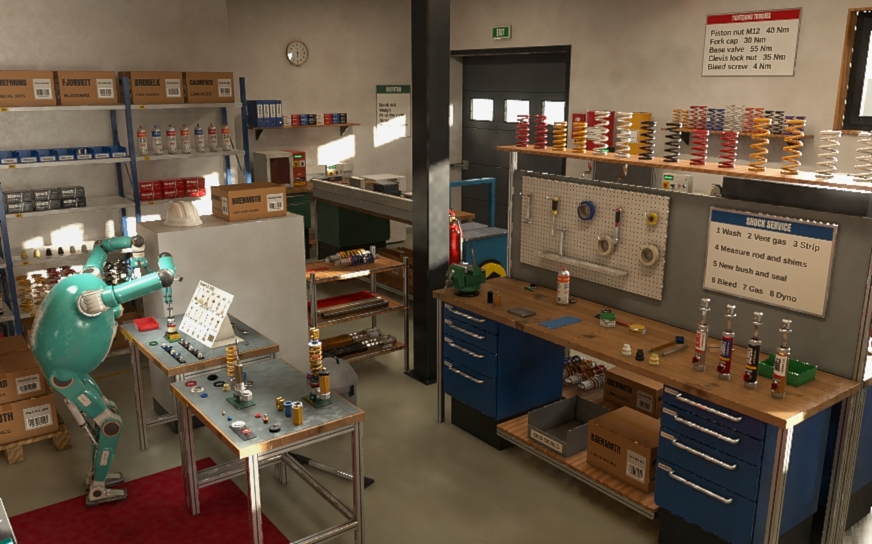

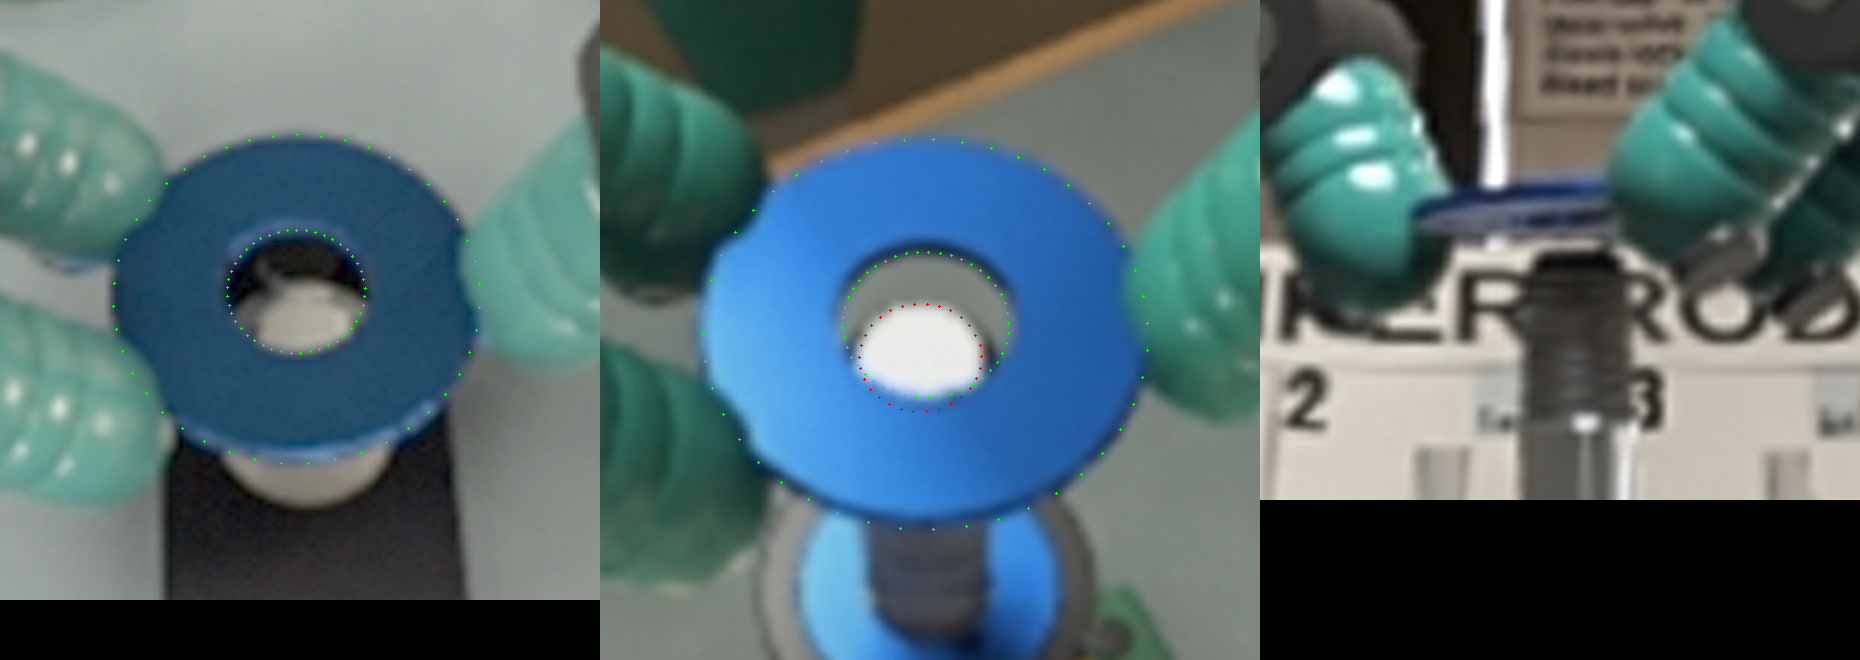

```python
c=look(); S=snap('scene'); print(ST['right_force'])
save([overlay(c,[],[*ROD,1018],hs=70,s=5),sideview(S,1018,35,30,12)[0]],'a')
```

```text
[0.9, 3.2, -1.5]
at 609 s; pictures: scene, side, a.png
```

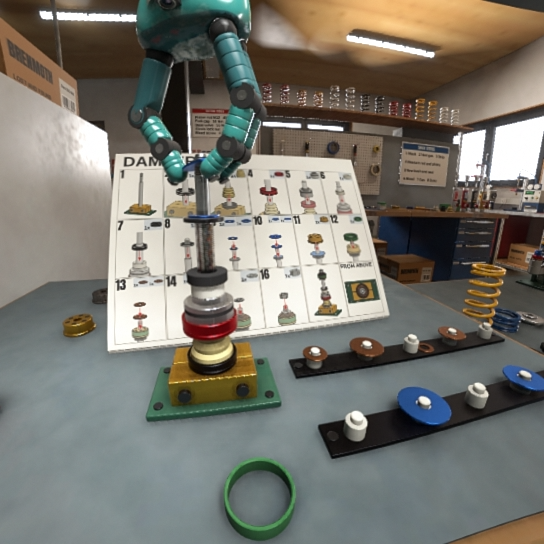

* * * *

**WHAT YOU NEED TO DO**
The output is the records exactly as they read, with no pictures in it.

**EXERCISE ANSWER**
```python
c=look(); S=snap('scene'); print(ST['right_force'])
save([overlay(c,[],[*ROD,1018],hs=70,s=5),sideview(S,1018,35,30,12)[0]],'a')
```

```text
[0.9, 3.2, -1.5]
at 609 s; pictures: scene, side, a.png
```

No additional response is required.